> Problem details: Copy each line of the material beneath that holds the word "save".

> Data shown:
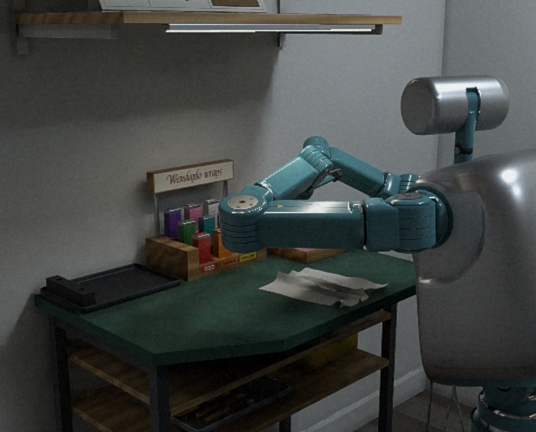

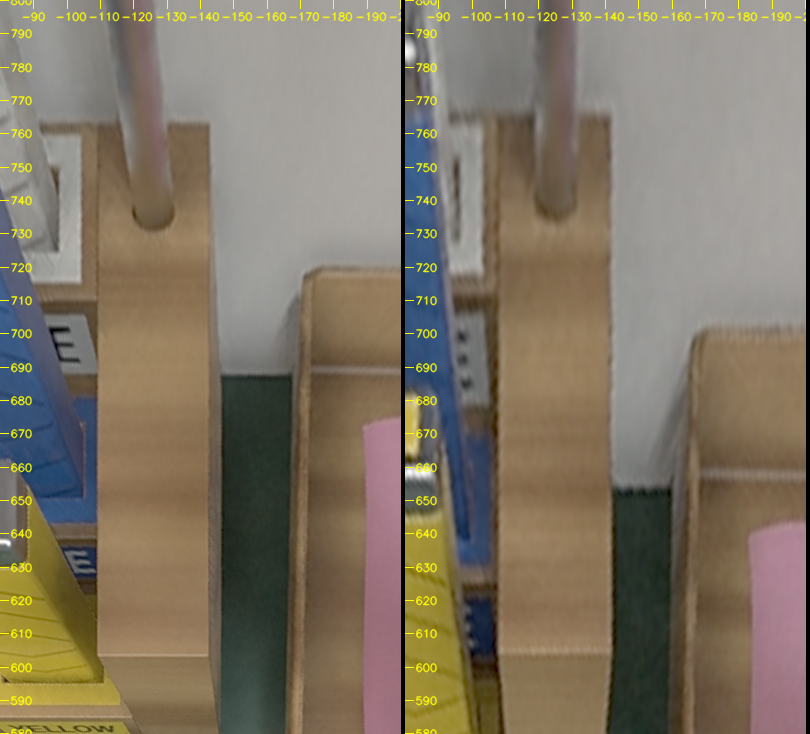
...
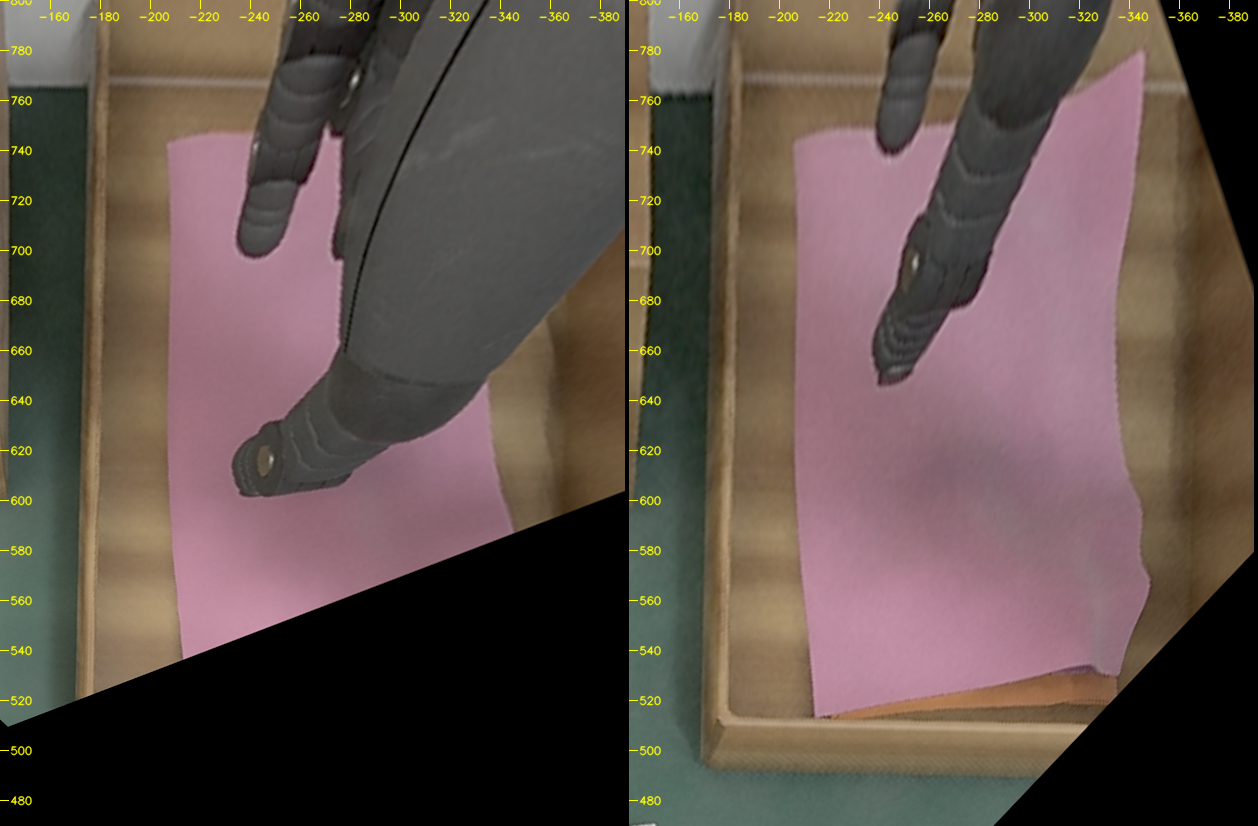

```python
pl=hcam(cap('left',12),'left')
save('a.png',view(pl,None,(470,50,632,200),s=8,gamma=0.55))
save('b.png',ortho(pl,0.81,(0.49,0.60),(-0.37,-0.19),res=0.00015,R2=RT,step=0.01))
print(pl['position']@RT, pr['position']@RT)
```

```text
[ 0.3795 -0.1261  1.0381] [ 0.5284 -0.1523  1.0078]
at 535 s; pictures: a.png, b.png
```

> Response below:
save('a.png',view(pl,None,(470,50,632,200),s=8,gamma=0.55))
save('b.png',ortho(pl,0.81,(0.49,0.60),(-0.37,-0.19),res=0.00015,R2=RT,step=0.01))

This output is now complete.